In announcing this year’s Freeman cohort in early January, Ayres said this will be the first year that the St. Mike’s students will be working in Singapore rather than in Hong Kong, where students from Saint Michael’s worked for the summers of 2018 and 2019.

Ayres collaborates with Robert Letovsky, faculty member of the Department of Business Administration and Accounting, and Peggy Imai, the College’s Director of the Office of Study Abroad, on the campus Freeman advisory council that recruits and oversees these scholarship experiences for Saint Michael’s students.

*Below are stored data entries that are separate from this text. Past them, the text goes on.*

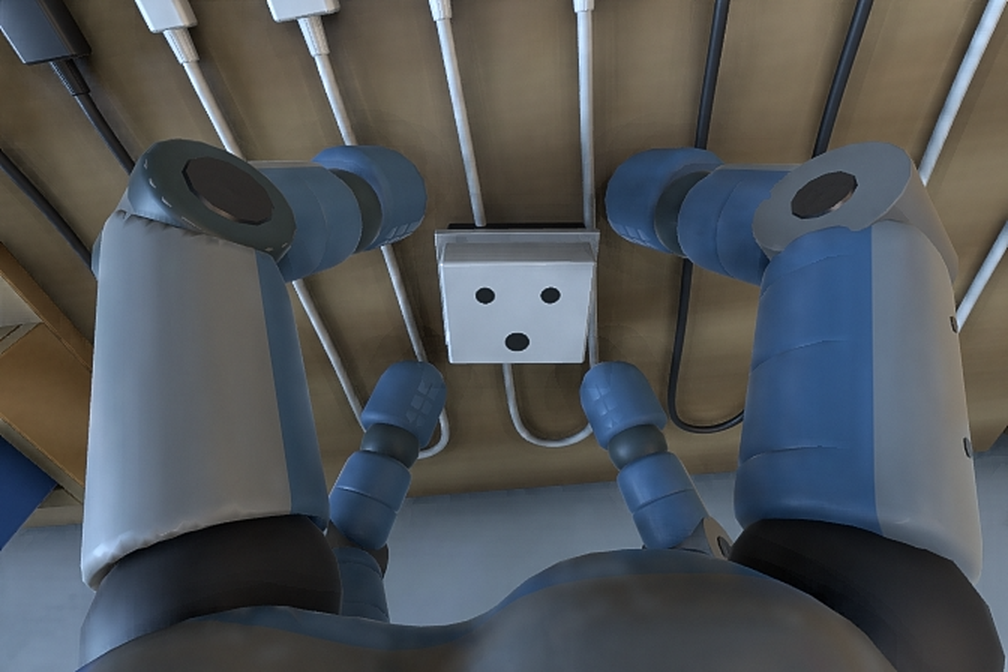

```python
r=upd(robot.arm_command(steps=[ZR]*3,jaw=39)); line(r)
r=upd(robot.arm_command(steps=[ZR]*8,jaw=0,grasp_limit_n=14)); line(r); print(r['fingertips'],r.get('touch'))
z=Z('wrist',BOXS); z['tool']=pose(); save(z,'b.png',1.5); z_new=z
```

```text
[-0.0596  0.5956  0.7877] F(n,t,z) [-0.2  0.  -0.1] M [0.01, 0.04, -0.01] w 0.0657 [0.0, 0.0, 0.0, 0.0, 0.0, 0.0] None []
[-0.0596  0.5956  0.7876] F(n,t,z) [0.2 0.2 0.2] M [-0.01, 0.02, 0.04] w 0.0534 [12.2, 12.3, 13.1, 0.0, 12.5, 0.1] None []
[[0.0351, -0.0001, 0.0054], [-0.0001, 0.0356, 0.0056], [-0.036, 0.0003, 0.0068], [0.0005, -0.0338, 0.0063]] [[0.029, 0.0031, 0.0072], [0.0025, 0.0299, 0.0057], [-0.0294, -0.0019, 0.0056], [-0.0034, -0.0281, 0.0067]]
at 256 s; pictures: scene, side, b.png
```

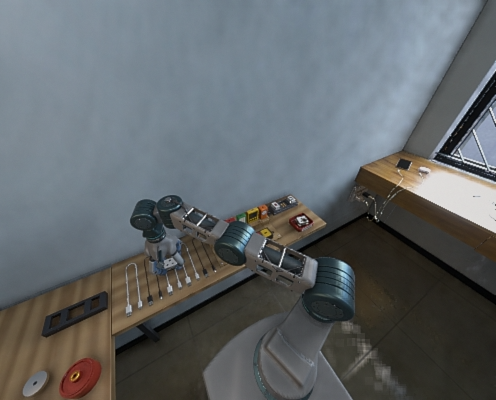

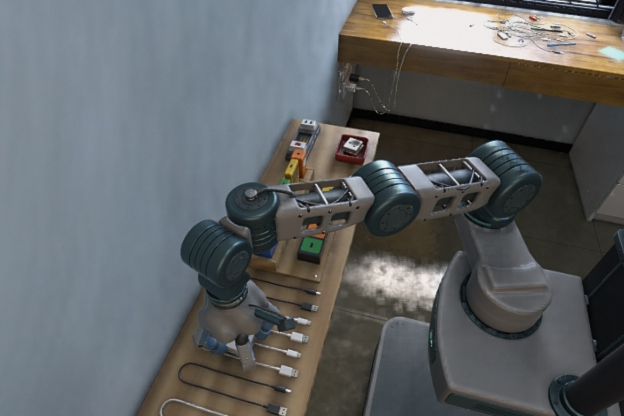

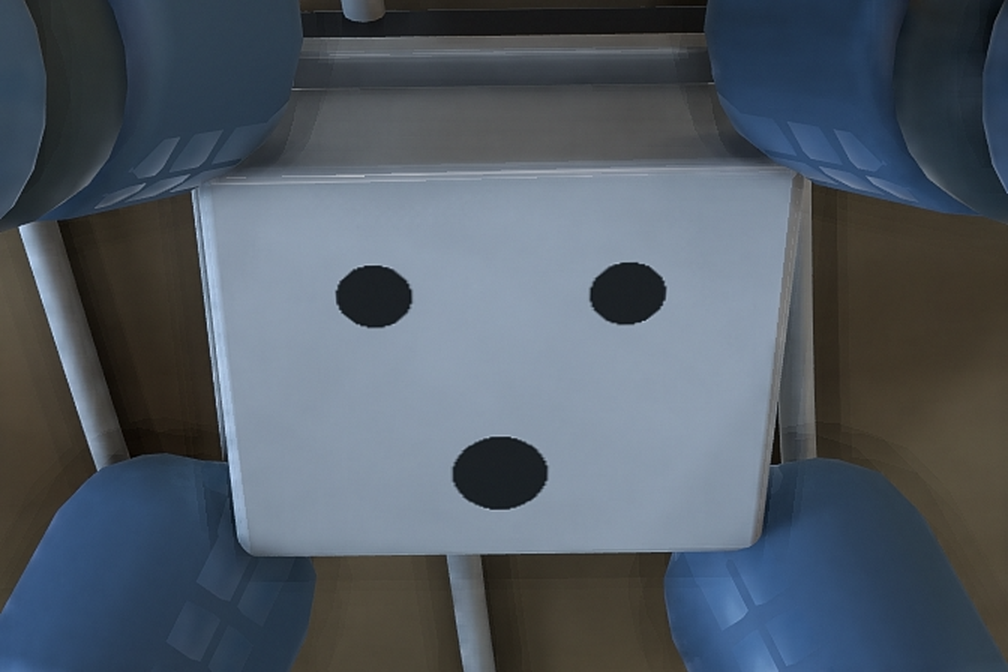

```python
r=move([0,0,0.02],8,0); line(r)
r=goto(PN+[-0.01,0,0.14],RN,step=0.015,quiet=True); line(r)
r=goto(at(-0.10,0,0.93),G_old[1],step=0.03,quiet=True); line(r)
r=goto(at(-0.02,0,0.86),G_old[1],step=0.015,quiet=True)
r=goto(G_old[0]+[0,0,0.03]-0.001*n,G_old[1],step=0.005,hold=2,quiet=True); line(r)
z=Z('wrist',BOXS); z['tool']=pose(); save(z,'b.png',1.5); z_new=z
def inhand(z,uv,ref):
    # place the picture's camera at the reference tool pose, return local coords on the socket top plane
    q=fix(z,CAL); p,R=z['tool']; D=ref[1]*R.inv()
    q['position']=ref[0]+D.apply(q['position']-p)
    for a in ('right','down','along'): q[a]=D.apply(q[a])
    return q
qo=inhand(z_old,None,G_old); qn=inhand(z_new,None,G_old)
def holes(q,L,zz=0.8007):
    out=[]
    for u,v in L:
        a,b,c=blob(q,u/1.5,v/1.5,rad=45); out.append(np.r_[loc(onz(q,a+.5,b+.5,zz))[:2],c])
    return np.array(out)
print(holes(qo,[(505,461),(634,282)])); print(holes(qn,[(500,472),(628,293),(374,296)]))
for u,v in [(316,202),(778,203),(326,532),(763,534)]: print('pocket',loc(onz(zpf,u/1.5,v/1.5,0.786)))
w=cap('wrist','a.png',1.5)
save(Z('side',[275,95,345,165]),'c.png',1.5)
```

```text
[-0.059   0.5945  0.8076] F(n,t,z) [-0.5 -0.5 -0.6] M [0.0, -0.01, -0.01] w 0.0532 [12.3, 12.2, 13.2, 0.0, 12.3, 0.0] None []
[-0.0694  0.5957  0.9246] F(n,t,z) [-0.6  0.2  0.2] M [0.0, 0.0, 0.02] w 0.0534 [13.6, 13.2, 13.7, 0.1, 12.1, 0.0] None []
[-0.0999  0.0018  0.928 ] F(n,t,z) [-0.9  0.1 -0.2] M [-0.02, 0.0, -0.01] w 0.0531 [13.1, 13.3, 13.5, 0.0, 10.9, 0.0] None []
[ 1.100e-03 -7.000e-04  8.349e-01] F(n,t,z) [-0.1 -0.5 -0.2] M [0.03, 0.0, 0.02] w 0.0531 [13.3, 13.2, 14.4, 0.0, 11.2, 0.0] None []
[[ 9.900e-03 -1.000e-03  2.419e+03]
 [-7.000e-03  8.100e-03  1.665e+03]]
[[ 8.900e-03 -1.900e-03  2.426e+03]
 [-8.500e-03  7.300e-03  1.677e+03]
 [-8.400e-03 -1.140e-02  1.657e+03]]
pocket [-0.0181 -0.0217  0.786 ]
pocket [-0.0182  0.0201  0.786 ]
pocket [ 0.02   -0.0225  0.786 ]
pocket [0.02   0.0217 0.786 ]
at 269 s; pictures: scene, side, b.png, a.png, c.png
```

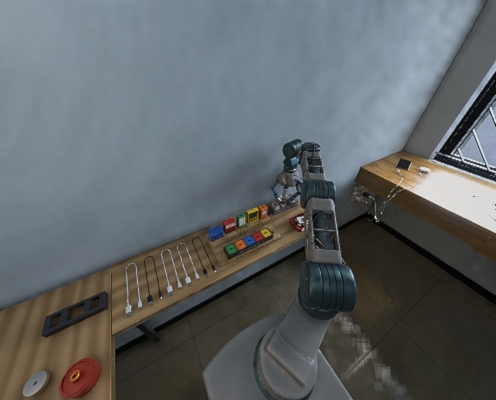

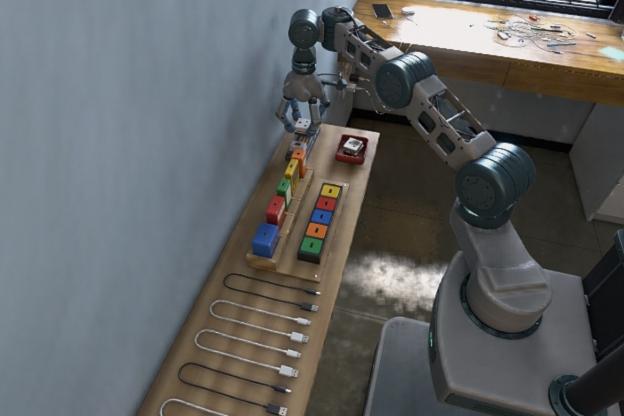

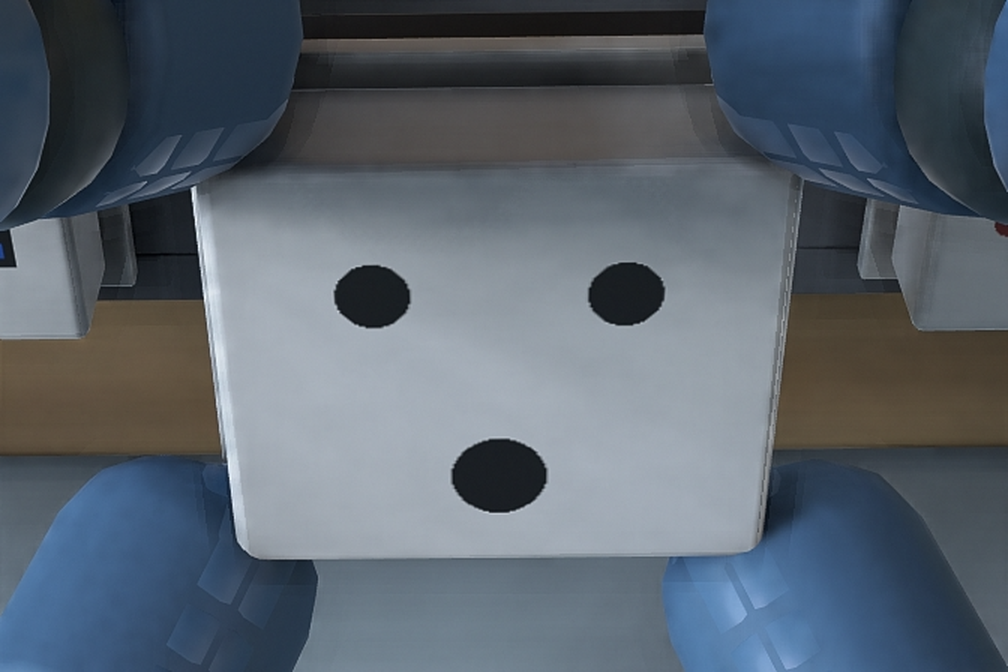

The number of these scholarships grew from just four the first summer of 2018 to 11 this past summer 2019, and now 11 again for summer 2020.

The three-person scholarship committee in November 2019 interviewed a group of Saint Michael’s students who had submitted applications for the Freeman scholarships, Ayres said. “We ultimately selected 11 highly impressive students of diverse backgrounds and majors, all of whom have confirmed acceptance of the scholarships,” he said. “These 11 students will now be participating in eight-week internships in Singapore, May 31-July 25, 2020.”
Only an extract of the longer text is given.